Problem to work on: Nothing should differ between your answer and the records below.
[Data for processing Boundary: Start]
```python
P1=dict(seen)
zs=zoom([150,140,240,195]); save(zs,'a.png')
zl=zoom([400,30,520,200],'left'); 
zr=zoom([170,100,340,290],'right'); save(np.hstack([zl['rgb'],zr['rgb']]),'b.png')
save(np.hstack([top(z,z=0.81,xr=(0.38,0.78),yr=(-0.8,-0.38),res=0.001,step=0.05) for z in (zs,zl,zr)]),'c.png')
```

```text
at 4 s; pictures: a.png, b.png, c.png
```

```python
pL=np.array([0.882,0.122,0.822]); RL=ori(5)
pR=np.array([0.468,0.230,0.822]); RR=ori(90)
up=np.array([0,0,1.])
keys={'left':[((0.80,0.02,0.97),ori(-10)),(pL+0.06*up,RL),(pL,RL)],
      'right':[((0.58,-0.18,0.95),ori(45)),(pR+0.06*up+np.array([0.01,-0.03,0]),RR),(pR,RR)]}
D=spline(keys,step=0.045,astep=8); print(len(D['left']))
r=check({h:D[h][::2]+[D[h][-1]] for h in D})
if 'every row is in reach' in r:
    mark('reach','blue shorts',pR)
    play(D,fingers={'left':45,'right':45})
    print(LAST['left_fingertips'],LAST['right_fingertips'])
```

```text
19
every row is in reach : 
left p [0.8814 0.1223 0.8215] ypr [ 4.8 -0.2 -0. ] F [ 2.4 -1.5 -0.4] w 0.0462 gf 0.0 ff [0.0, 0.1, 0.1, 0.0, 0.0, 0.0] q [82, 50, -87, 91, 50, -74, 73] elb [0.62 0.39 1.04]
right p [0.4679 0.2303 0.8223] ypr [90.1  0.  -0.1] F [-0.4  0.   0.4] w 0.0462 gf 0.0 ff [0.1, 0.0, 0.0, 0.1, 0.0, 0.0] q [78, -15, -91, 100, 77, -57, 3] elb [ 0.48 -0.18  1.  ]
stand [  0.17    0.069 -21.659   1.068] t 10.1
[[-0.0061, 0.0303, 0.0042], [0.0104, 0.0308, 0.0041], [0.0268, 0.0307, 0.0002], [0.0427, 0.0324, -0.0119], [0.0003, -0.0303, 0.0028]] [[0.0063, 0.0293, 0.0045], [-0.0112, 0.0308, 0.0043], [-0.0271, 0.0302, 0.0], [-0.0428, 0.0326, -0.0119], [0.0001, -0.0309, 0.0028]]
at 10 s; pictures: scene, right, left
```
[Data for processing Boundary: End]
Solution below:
```python
P1=dict(seen)
zs=zoom([150,140,240,195]); save(zs,'a.png')
zl=zoom([400,30,520,200],'left'); 
zr=zoom([170,100,340,290],'right'); save(np.hstack([zl['rgb'],zr['rgb']]),'b.png')
save(np.hstack([top(z,z=0.81,xr=(0.38,0.78),yr=(-0.8,-0.38),res=0.001,step=0.05) for z in (zs,zl,zr)]),'c.png')
```

```text
at 4 s; pictures: a.png, b.png, c.png
```

```python
pL=np.array([0.882,0.122,0.822]); RL=ori(5)
pR=np.array([0.468,0.230,0.822]); RR=ori(90)
up=np.array([0,0,1.])
keys={'left':[((0.80,0.02,0.97),ori(-10)),(pL+0.06*up,RL),(pL,RL)],
      'right':[((0.58,-0.18,0.95),ori(45)),(pR+0.06*up+np.array([0.01,-0.03,0]),RR),(pR,RR)]}
D=spline(keys,step=0.045,astep=8); print(len(D['left']))
r=check({h:D[h][::2]+[D[h][-1]] for h in D})
if 'every row is in reach' in r:
    mark('reach','blue shorts',pR)
    play(D,fingers={'left':45,'right':45})
    print(LAST['left_fingertips'],LAST['right_fingertips'])
```

```text
19
every row is in reach : 
left p [0.8814 0.1223 0.8215] ypr [ 4.8 -0.2 -0. ] F [ 2.4 -1.5 -0.4] w 0.0462 gf 0.0 ff [0.0, 0.1, 0.1, 0.0, 0.0, 0.0] q [82, 50, -87, 91, 50, -74, 73] elb [0.62 0.39 1.04]
right p [0.4679 0.2303 0.8223] ypr [90.1  0.  -0.1] F [-0.4  0.   0.4] w 0.0462 gf 0.0 ff [0.1, 0.0, 0.0, 0.1, 0.0, 0.0] q [78, -15, -91, 100, 77, -57, 3] elb [ 0.48 -0.18  1.  ]
stand [  0.17    0.069 -21.659   1.068] t 10.1
[[-0.0061, 0.0303, 0.0042], [0.0104, 0.0308, 0.0041], [0.0268, 0.0307, 0.0002], [0.0427, 0.0324, -0.0119], [0.0003, -0.0303, 0.0028]] [[0.0063, 0.0293, 0.0045], [-0.0112, 0.0308, 0.0043], [-0.0271, 0.0302, 0.0], [-0.0428, 0.0326, -0.0119], [0.0001, -0.0309, 0.0028]]
at 10 s; pictures: scene, right, left
```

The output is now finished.